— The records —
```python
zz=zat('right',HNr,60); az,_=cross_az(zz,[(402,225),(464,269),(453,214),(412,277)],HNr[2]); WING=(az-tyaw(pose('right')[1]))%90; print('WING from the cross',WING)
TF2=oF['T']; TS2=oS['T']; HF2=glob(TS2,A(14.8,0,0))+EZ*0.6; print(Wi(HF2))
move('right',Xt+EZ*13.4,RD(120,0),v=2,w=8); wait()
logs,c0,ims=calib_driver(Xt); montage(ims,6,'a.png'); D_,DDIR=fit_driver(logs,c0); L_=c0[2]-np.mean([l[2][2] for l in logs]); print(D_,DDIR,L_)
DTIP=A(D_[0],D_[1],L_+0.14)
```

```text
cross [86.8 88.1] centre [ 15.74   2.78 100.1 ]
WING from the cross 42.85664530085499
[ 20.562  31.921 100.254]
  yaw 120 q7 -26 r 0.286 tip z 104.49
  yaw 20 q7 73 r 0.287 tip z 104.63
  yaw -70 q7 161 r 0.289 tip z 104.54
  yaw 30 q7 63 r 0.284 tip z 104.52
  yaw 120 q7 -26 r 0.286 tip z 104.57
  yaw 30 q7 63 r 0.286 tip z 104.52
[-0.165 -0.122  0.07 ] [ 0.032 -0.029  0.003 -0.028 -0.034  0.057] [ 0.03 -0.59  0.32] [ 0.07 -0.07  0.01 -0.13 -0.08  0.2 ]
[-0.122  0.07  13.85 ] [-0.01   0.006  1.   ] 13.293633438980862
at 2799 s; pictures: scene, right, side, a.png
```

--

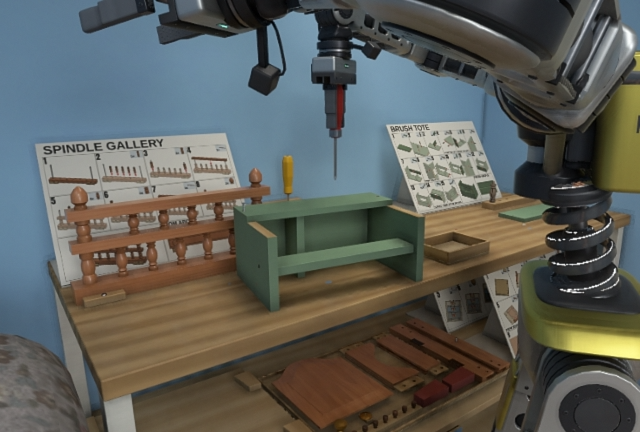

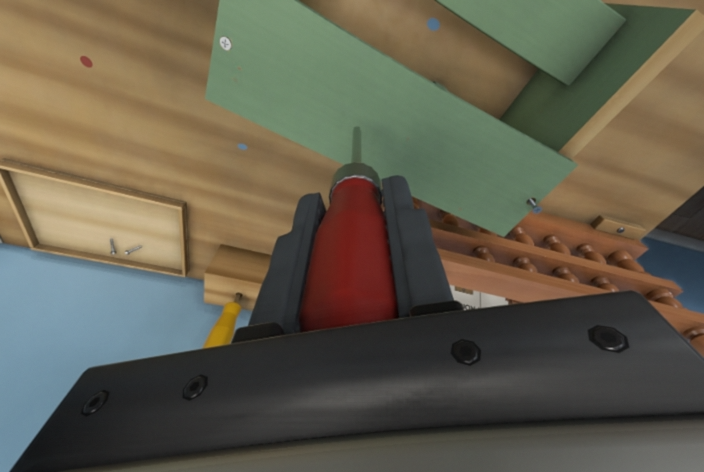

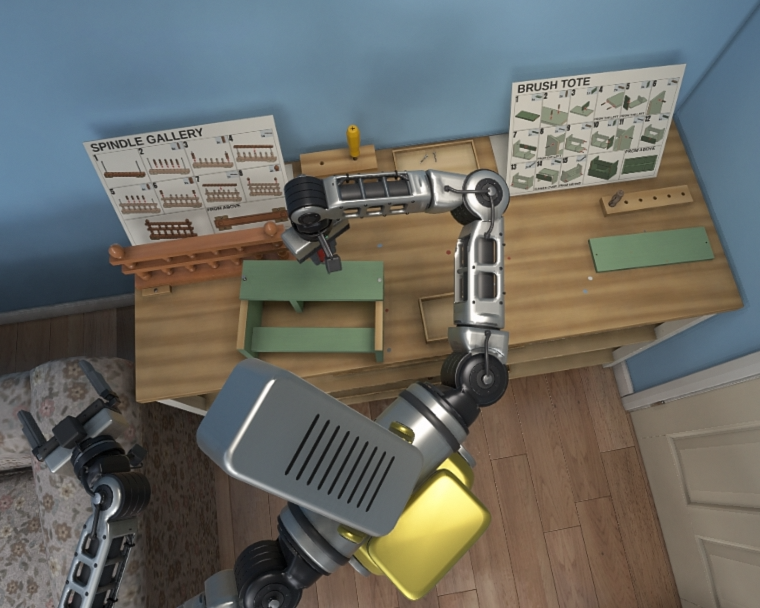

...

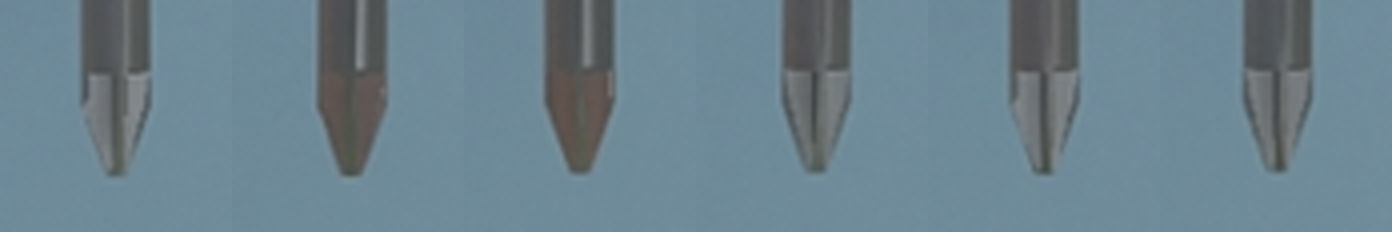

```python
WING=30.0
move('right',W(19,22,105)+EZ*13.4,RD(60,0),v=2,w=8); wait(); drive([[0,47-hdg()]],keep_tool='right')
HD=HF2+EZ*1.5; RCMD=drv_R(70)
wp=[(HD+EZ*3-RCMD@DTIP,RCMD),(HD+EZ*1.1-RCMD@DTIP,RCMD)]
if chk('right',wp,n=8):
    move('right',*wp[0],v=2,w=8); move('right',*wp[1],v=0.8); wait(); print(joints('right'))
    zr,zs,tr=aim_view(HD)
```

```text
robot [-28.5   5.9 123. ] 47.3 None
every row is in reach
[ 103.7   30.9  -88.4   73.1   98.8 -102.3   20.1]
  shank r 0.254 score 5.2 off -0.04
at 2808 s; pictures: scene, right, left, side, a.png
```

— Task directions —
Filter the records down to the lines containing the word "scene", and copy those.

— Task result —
at 2799 s; pictures: scene, right, side, a.png
at 2808 s; pictures: scene, right, left, side, a.png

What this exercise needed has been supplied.